Another day, another apocalyptic warning that the workload and schedules of MPs are going to wind up killing somebody someday, and I just cannot even. This isn’t even the first time this particular argument has been made by MPs, but it boggles me even more that journalists aren’t pushing back more, and at least giving an “Oh, come on,” and it leaves the impression that there is an expectation that parliamentarians go in thinking it’s a nine-to-five job. And it gets even more ludicrous when you realise that MPs are not only sitting fewer days than they used to, but we already eliminated evening sittings three days a week in order to make the days more “family friendly” (which, as it happens, made congeniality worse because they stopped eating dinner together three nights a week).

https://twitter.com/garry_keller/status/1150587736736317441

Part of what has triggered this wave of pearl-clutching are the number of voting marathons that we saw in this current parliament, but we need to pour a bit of perspective sauce on the situation here. First of all, the opposition needs to have some tools to apply pressure to the government when they feel it’s necessary, and eliminating those tools would be a major problem. That said, I’m not sure that these particular marathons were appropriate uses for those tools, particularly as they were pegged to issues that were fairly minor on the scope of things, if not outright ridiculous, and yet the Conservatives made a big song and dance about these vote-a-thons, which wound up coming across as a temper tantrum. It became routine that estimates votes were coming up, so they were going to force a vote-a-thon to express their outrage of the day, and then blame the government for “forcing it” to happen. That’s…not how this works. And if MPs are opposed to those tactics, well, they can let their party leadership know that they’re opposed and do something about it internally. Otherwise, I’m not sure what their suggestions are for making life easier for MPs, because the alternatives – such as time allocating all business by means of programming motions and the like – is not healthy for democracy either. Perhaps they need to think about that as they complain about the jobs they chose.

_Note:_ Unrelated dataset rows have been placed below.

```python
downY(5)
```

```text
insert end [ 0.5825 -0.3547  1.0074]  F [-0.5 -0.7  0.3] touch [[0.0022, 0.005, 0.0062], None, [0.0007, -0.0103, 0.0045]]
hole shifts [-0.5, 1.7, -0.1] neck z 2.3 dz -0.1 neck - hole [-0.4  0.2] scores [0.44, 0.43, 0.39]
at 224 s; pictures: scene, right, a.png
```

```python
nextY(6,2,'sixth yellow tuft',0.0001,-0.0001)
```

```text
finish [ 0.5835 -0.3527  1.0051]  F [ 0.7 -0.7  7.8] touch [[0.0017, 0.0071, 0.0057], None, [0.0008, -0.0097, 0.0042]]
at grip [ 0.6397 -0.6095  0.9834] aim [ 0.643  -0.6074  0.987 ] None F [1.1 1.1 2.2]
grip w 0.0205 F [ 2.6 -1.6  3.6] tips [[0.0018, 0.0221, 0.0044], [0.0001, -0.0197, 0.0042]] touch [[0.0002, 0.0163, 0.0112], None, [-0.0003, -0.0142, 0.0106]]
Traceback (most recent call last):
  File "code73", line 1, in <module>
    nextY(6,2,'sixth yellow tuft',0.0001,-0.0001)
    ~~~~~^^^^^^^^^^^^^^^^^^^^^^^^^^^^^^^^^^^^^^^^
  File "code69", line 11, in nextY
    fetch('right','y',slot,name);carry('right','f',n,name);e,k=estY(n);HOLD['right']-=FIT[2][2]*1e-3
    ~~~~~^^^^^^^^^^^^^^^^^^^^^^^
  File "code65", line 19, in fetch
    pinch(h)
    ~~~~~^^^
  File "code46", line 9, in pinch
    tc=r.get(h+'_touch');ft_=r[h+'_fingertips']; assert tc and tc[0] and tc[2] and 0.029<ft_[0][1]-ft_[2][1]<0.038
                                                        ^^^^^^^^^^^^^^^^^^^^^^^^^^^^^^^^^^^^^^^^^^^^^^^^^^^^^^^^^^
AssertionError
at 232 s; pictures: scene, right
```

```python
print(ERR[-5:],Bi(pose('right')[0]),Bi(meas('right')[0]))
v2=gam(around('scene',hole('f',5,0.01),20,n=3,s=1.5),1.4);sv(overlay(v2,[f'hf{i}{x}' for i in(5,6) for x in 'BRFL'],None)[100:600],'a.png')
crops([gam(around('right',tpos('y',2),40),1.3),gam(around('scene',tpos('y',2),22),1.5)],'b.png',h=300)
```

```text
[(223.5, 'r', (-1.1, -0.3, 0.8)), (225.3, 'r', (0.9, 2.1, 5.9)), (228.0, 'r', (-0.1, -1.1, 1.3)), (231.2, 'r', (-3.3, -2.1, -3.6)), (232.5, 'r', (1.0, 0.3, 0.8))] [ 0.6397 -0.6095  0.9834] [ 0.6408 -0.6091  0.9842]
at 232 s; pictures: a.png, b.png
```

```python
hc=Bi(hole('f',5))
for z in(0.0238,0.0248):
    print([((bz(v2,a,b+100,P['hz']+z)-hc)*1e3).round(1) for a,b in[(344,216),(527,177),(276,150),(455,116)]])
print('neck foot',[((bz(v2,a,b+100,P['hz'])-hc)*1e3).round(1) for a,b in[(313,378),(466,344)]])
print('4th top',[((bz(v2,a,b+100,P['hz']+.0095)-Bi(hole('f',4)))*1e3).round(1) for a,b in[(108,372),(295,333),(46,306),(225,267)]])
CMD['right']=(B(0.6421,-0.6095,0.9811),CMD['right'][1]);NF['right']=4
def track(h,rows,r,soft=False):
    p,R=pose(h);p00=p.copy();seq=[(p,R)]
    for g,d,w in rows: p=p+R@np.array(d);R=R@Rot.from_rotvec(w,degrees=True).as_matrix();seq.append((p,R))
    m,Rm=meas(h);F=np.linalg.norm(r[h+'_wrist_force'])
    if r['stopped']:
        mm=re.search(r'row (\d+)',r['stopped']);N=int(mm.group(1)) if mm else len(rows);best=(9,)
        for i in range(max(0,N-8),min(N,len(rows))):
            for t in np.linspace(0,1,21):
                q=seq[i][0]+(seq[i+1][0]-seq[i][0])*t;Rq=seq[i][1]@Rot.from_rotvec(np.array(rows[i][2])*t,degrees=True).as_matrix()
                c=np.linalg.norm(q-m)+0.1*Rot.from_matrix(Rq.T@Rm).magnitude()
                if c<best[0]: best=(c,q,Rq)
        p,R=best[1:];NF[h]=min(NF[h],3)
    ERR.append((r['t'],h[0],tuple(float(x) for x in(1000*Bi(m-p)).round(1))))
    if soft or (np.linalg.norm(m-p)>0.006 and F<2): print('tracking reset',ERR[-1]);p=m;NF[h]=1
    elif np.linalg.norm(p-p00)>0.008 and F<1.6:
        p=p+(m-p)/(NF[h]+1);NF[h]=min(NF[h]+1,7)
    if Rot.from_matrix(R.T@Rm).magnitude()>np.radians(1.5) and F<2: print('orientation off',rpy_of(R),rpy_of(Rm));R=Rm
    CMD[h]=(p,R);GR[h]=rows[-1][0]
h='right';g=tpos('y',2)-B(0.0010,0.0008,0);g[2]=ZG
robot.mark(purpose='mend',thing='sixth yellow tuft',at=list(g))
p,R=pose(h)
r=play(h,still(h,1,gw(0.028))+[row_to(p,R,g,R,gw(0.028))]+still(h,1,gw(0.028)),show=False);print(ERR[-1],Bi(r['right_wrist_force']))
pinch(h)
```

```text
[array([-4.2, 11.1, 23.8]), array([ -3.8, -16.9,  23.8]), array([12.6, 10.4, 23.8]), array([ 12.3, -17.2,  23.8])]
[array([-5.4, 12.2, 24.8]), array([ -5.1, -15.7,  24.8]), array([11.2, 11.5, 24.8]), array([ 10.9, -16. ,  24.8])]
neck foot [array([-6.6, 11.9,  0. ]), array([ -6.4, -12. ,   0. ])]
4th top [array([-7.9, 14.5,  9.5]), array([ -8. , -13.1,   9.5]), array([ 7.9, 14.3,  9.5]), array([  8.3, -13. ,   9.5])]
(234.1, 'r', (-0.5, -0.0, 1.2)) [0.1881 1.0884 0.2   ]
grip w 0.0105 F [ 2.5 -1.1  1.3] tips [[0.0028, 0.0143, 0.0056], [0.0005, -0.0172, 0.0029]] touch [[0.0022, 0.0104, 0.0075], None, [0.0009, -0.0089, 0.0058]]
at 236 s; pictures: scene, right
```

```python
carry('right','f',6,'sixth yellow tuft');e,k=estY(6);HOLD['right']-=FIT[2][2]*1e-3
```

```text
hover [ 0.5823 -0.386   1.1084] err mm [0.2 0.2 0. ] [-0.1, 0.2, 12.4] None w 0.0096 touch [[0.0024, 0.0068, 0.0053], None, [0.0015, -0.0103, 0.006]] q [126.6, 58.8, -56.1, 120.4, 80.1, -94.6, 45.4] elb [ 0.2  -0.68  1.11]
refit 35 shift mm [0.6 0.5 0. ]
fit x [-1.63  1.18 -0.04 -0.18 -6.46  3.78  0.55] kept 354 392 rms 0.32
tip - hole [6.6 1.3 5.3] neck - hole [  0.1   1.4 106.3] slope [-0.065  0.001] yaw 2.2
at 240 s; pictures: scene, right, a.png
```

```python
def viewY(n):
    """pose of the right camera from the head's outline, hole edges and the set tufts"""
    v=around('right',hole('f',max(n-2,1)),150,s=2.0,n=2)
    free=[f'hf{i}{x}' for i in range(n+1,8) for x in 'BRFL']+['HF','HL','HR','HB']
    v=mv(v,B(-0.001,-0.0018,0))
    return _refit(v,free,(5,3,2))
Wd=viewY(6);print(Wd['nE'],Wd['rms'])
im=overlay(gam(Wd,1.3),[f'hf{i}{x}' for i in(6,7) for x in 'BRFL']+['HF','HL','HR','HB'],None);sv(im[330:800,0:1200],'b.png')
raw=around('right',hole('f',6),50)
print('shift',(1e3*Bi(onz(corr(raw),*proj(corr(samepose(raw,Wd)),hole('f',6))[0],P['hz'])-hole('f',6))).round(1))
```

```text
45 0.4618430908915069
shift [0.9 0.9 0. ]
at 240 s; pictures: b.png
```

Speaking of workloads, there was some angry debating over Twitter over the weekend about the Senate not sitting later to pass the bill that would add CBSA to the new civilian oversight body created for the RCMP (the accusation that they wanted to go on vacation). While I have my doubts about that bill (I think the earlier Senate bill to create an Inspector General for CBSA held a lot of promise, but the government refused to debate it), it’s pretty unfair to lay the blame on the Senate as a whole. Rather, it’s the government’s fault – both in introducing the bill so late, and sending it to the Senate at the very last minute, and in their Leader in the Senate, Senator Peter Harder, who controls the agenda. He could have ensured that the Senate sat long enough to pass it, but we’ve seen over the past three-and-a-half years that Harder has been absolutely allergic to staying later than the Commons does, even though the Senate is actually scheduled to sit for an extra week at the end of each sitting, like they always do. Harder, however, has steadfastly refused, and the Independent senators haven’t pushed back. If you want someone to blame, start there.